Section 2, titled “Promised Land,” teaches us Valverde’s approach. In “Guinea Slaves Arrive at the Plantation of Bonaventure (Bonaventure Cemetery, Savannah),” we see his archeological impulse to dig beneath the manicured lawns of the cemetery park to the beginnings of the plantation and the arrival of enslaved Africans. In “Antonio Machado Listens to the Shadows of the Sunset in Long Island,” the poet in the guise of the great early twentieth century poet Machado (who never visited the US) speaks of sorrow and loneliness. Machado is, perhaps, an even more appropriate poetic forbearer than Lorca. Last of all, Valverde personalizes the macro stories of immigration, as in the nine-poem sequence “The House in Lake Alfred” that tells the story of Gordon McNeer, a north Georgia poet of Welsh and Mexican descent.
In the loose iambic meter of the titles thus far mentioned, we hear Forché’s care. We also see it in how she renders back into English Valverde’s Spanish versions of set phrases. For example, in the poem on JFK’s assassination, Valverde notes, “The country . . . is a parking lot on the other side of the road behind a grassy knoll.” In another stanza, Forche translates his Spanish as, “voices rise like a golden city on the hill / because they have stopped wondering / what their country can do for them / and now are willing to conquer it.”
The last poem, “The Country of Lone Wolves,” picks up the strands of loneliness, sorrow, hardness, and death, to remind us, “There is always a wolf in the night of the world.”
From drug addicts on the streets of Baltimore in the opening section to Cobain’s overdose in the last one, the collection seems to say that this harsh and wild land of lone wolves consuming its children like Moloch is America. While the judgment rendered on the American Dream is harsh, the poems are born of empathy, and pray to the “Lord of snow and rain . . . [to] take pity on these men who walk.” If expat poetry looks homeward, Valverde in America, through a deep dive into the history and psyche of the US, tries to build a house in which to dwell while far from home.

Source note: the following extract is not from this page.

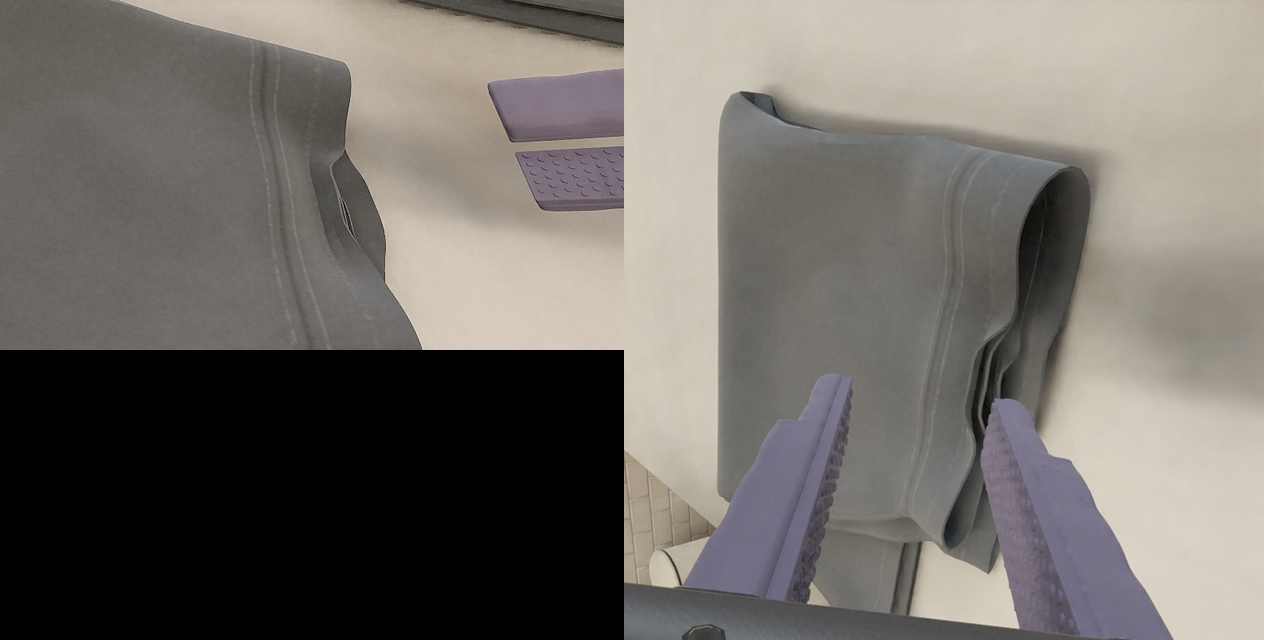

Jeremy Paden is Professor of Latin American literature at Transylvania University and is on the MFA faculty in Spalding University’s Naslund-Mann Graduate School of Writing, where he teaches literary translation. His two most recent collections of poetry are: world as sacred burning heart (3:A Taos Press, 2021) and Autorretrato como una iguana / Self-Portrait As an Iguana (Valparaíso USA, 2021), a bilingual collection of poems originally written in Spanish and co-winner of the 2020 Valparaíso Poeta en Nueva York prize. He has translated poets from Argentina, Chile, Colombia, Mexico, and Spain.